Yes, I am beginning to see how this could be a tremendous leap forward. Just the fact that the larger token window will let you submit MORE documents (not just larger documents) to evaluate.
However, for this to be truly useful for the general public, the pricing is going to have to go WAY down. I mean, 8K is 6 cents per 1K and the 32K window is 12 cents per 1K tokens.
I have GPT4 8K access now, but just reverted back to GPT-3.5-turbo 4K window for testing because of the cost.
Yeah 100%. I’m working on a project right now, I have built a ModelPromptObject, which is based off of the DataAccessObject programming pattern. The idea is that I can easily switch between models and APIs, hopefully at some point an inhouse computer running a model. I suspect both Microsoft and OpenAI are greatly overcharging with this token count paradigm they have setup.
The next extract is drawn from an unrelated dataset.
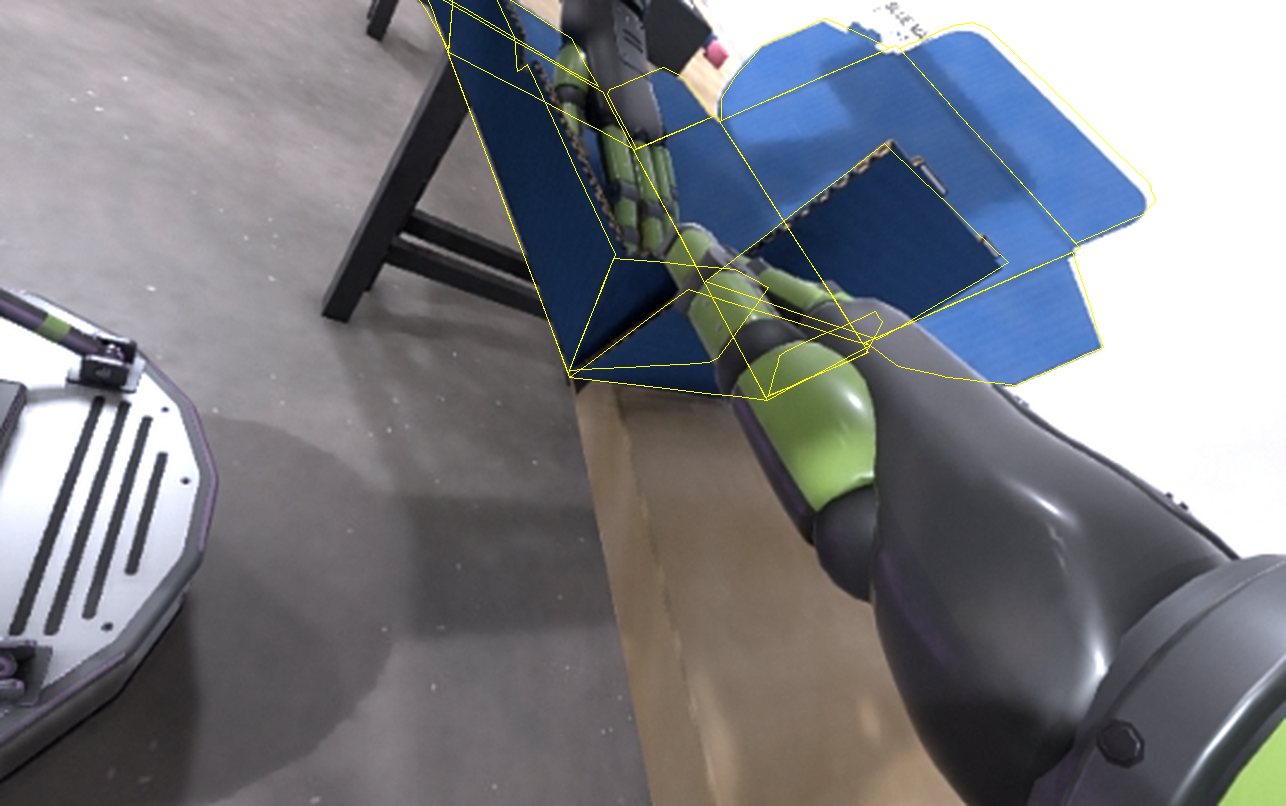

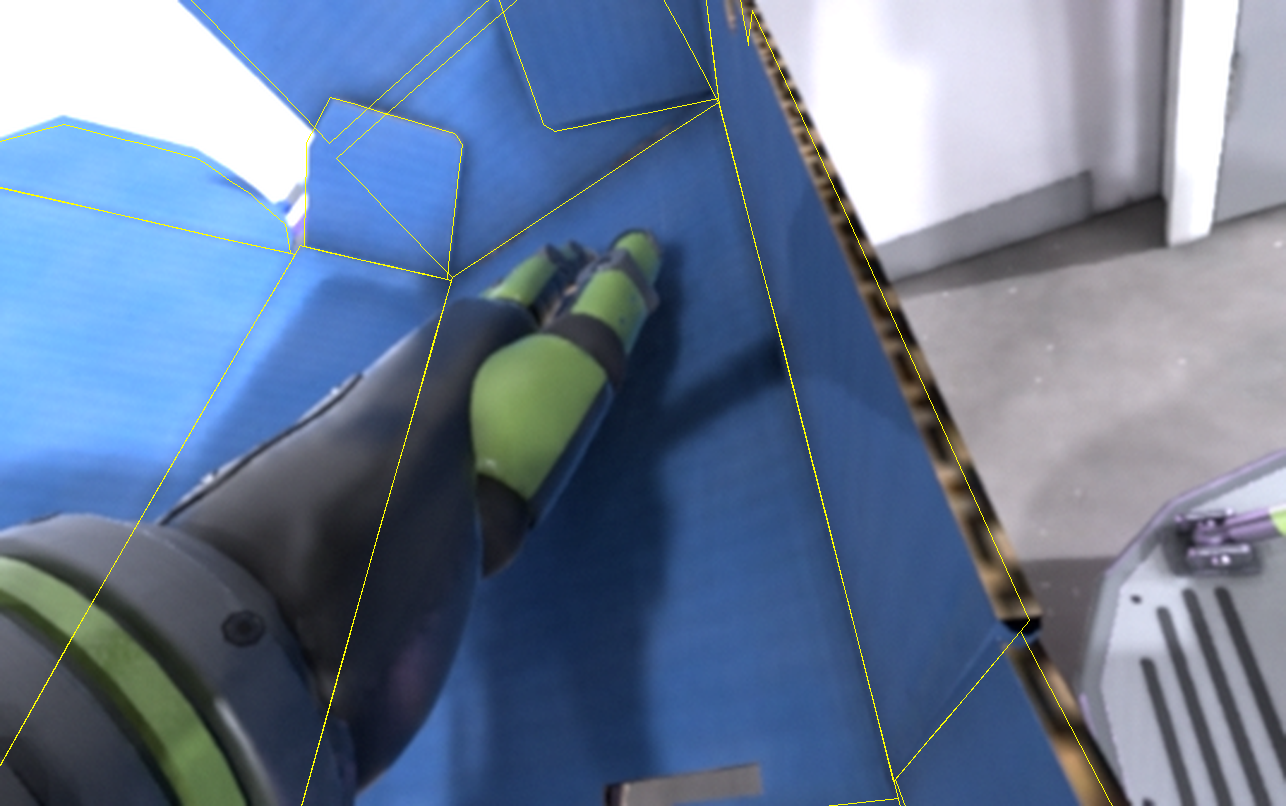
Anyone in AI knows that inference is the cheapest part of the whole thing and I think they are probably making quite a bit off of it. The fact that Azure didn’t raise the price compared to OpenAI’s kind of confirms that suspicion. But I have no real data to backup the claim.
But I will definitely be using whatever the cheapest method is and I’m baking in a method for all of my projects to easily swap out the backend.
Thanks for suggesting this method. But can’t we increase the context length of final summary so that we don’t loose much detail since langchain seems to retain the document context as against this method. Don’t you think so?
Hey guys.
Any news about the challenge?
I am developing a project with the aim of summarizing legal documents.
As a test, I’m trying to summarize a legal case in pdf, which has 291,358 tokens. Approximately 650 pages.